A healthy diet is essential for our physical and mental well-being. While we know that protein is good for our muscles and vegetables are good for our skin, many of us are unsure of how we can boost our mental well-being through food. We take a look at 15 brain-boosting foods that you never knew about:
Fatty Fish
Fatty fish, like mackerel, salmon, and tuna, contain omega-3 fatty acids. These acids, a type of polyunsaturated fat, support memory, learning, and concentration. In addition to being essential for brain function, Omega-3 may help protect against heart disease, stroke, and dementia.
Eggs
Egg yolks are a concentrated source of choline, a vital nutrient for brain development and function. While more research is needed, some studies suggest that higher choline intake may be associated with a reduced risk of age-related cognitive decline and dementia.
Berries
Berries, such as blueberries, raspberries, and strawberries, contain antioxidants, which help fight inflammation and improve communication between brain cells. The antioxidants in berries protect the body from toxins and free radicals (harmful molecules), stopping a build-up that could lead to severe illnesses, such as Alzheimer’s.
Nuts and Seeds
Almonds, walnuts, flaxseeds, and chia seeds are all rich in healthy fats, protein, and vitamin E, which nourish brain cells and improve cognitive function. If you suffer from low mood or mood swings, eating seeds can help regulate your mood. As they also help with blood pressure, you can see a reduction in the severity of hot flashes during menopause. The aminobutyric acid found in pumpkins can help combat stress.
Dark Chocolate
If you’re a chocolate lover, you’ll love finding out that dark chocolate is over 70% cocoa and can improve brain function. Flavanols in dark chocolate improve blood flow to the brain and boost cognitive function.
Leafy Green Vegetables
Leafy vegetables such as kale, spinach, and collard greens are loaded with vitamins K and E, which are great for brain health. These vitamins protect brain cells from damage and promote cognitive solid health. Leafy greens are also loaded with antioxidants, which help protect brain cells from damage, particularly after an illness.
Whole Grains
Instead of white bread and pasta, you should opt for brown rice, quinoa, and whole-wheat bread and pasta. Whole grains are better than refined grains, providing sustained energy and improving daily focus. Additionally, the fiber in whole grains helps regulate blood sugar levels, which can keep brain fog at bay and improve concentration.
Avocados
While high in calories, this creamy fruit is an excellent source of healthy fats, fiber, and vitamin E, contributing to better memory and cognitive function.
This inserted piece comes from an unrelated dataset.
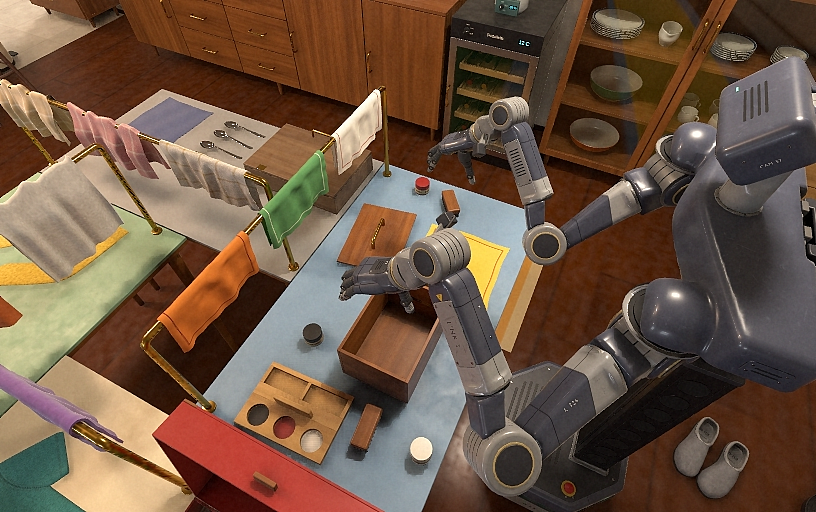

These monounsaturated fats may help protect glial cells in the brain, which supports the function of brain cells and improves overall brain health.
Yogurt
Plain yogurt with live and active cultures is one of the best probiotic foods. Probiotics can improve cognitive function and even elevate mood. An imbalance in gut bacteria) has been linked to various health problems, including anxiety and depression.
Tomatoes
The lycopene in tomatoes is an antioxidant that protects brain cells from damage and may help prevent cognitive decline. Some research suggests that lycopene may also improve blood flow throughout the body and the brain. This increased blood flow delivers oxygen and essential nutrients to brain cells, potentially enhancing cognitive function and memory.
Broccoli
Our parents were correct when they told us to eat our greens, as broccoli is essential for good brain function. Like eggs, broccoli contains choline, essential for memory and learning. This superfood is also rich in sulforaphane, a bioactive compound that can boost brain power.
Beetroot
The nitrates found in beetroot can improve blood flow to the brain, potentially improving cognitive function and focus. Nitric oxide plays a crucial role in vasodilation, which is the widening of blood vessels that will improve blood flow and benefit the brain. Increased blood flow ensures a steady supply of oxygen, glucose, and other essential nutrients to brain cells, keeping them fueled and functioning optimally.
Green Tea
L-theanine is an amino acid found in green tea that promotes relaxation, which in turn helps us focus. This means green tea is excellent to drink in the office when we need our brain skills to work effectively. Studies suggest that L-theanine in combination with caffeine, also found in green tea, can enhance cognitive function. This powerful duo can improve alertness,
Water
The brain is 73% water, so staying hydrated is crucial for cognitive function. You should aim to drink eight glasses of water a day but more if you see signs of dehydration, such as dry skin and itchy eyes.
Coffee
In moderation, coffee can improve alertness, focus, and memory, giving us the extra spark we need some days. However, it would be best to be mindful of not drinking too much coffee, as it can make you anxious. It is also important not to rely on coffee so much that you skip sleep and fill up on caffeine to see you through the day.